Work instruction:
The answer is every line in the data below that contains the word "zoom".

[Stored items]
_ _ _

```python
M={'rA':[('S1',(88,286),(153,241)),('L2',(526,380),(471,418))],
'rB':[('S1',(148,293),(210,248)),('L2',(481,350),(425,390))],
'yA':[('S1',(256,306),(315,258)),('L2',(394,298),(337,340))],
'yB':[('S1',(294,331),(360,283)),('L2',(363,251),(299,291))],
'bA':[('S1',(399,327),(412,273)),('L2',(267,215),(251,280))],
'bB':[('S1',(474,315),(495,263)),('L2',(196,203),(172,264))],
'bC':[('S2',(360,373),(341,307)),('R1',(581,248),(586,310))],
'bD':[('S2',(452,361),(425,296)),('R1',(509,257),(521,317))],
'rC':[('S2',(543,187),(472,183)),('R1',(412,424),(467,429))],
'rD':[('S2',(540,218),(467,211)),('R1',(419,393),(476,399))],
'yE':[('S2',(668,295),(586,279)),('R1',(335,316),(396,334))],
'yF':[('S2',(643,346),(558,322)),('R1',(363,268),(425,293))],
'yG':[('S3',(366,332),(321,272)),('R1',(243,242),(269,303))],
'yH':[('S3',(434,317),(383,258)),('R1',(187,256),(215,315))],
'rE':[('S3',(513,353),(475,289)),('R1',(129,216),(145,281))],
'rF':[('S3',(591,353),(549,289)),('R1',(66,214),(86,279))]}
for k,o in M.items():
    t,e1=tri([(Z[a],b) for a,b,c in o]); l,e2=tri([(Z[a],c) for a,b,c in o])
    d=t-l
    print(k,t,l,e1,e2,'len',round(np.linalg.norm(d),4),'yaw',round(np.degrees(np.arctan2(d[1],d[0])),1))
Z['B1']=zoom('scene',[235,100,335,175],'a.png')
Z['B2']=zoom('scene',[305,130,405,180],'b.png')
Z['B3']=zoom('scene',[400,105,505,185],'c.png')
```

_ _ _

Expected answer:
Z['B1']=zoom('scene',[235,100,335,175],'a.png')
Z['B2']=zoom('scene',[305,130,405,180],'b.png')
Z['B3']=zoom('scene',[400,105,505,185],'c.png')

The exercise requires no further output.